ほんで、最初の脱落者が出たのは、8ターン目やった。
「あぁぁぁっ……!」
若い兄ちゃんが、カードを投げ捨てながら頭を抱えて絶叫する。
「やっぱり、アカンかったか。オラッ、行くぞ!」
闇金業者に引き摺られて、若い兄ちゃんは連れて行かれる。
「嫌だぁっ! 行きたくないっ! 誰か助けてぇっ!」
見苦しく泣き叫ぶ。
自分の意思で借金して、自分の意思で博打しとるんやろ。情けない奴や。
周りの連中も、次は我が事かも知れないと一様に、表情が強張る。
金髪リーゼントとキモ男だけが、にやけた面(つら)しとる。
「でら、五月蠅い奴やのぉ」
金髪リーゼントが呟く。
残りの人数は七人。
カードをシャッフルして再開やな。
「ほな、次の親決めやな」
俺は八代に手招きをした。近付く八代の耳元で囁き在る指示を出す。
皆が順番にサイコロを振っていく。
キモ男がサイコロを振る番やった。
さっきキモ男がサイコロを振った時、普通に投げとったのを見逃してへん。
投げたサイコロは今度も6ゾロや。
「又、ゾロ目だ……」
キモ男がにやける。次の金髪リーゼントがサイコロを回収するよりも早く、八代がサイコロを取った。
「何をするつもりですか?」
マスターが制止の声を掛ける。
「まぁ、待ちや。そいつイカサマしとるで。サイコロ調べたら、直ぐに解るわ」
八代はマスターにサイコロを渡した。
マスターはサイコロの一つを齧(かじ)り、驚きの表情を見せる。
「此れは……グラ賽じゃないですか?」
サイコロの中に重りが入ったイカサマダイスやった。サイコロを擦り替えて、賽の目を操っとったんや。次に振る金髪リーゼントが、元のサイコロに擦り替えて何事もなかった様に見せとる。

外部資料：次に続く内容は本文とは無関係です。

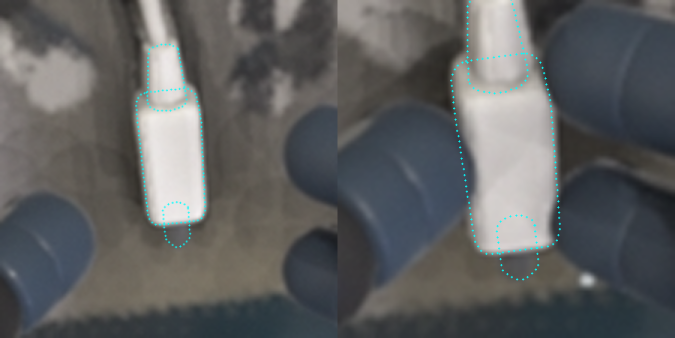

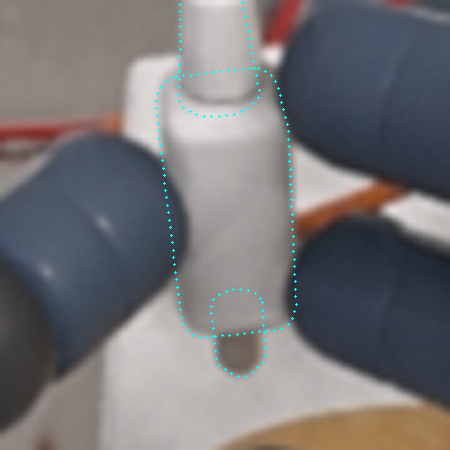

コンビで在る事を利用して、ババ抜きの最中に互いのカードの擦り替えもしとるのを、見逃してへん。
「イカサマは困りますねぇ……」
困った表情のマスター。
キモ男は、鞄から札束を出した。
「百万円、有ります。もう、イカサマはしませんから許して下さい……」
「まぁ、私は其れで良いですけど……皆さまは、どうですか?」
金を受け取りマスターは、皆を見渡す。
「罰金も払(はろ)たんやから、良いんやない?」
他の面子は何も言わん。
「但し、次やったら容赦せぇへんで?」
そう付け加えた。
「……さ、皆様。ゲームを、再開しましょうか?」
マスターが促す。
次はおばちゃんの番やった。サイコロを振る。次いで、スーツ男。ほんで、俺の番やった。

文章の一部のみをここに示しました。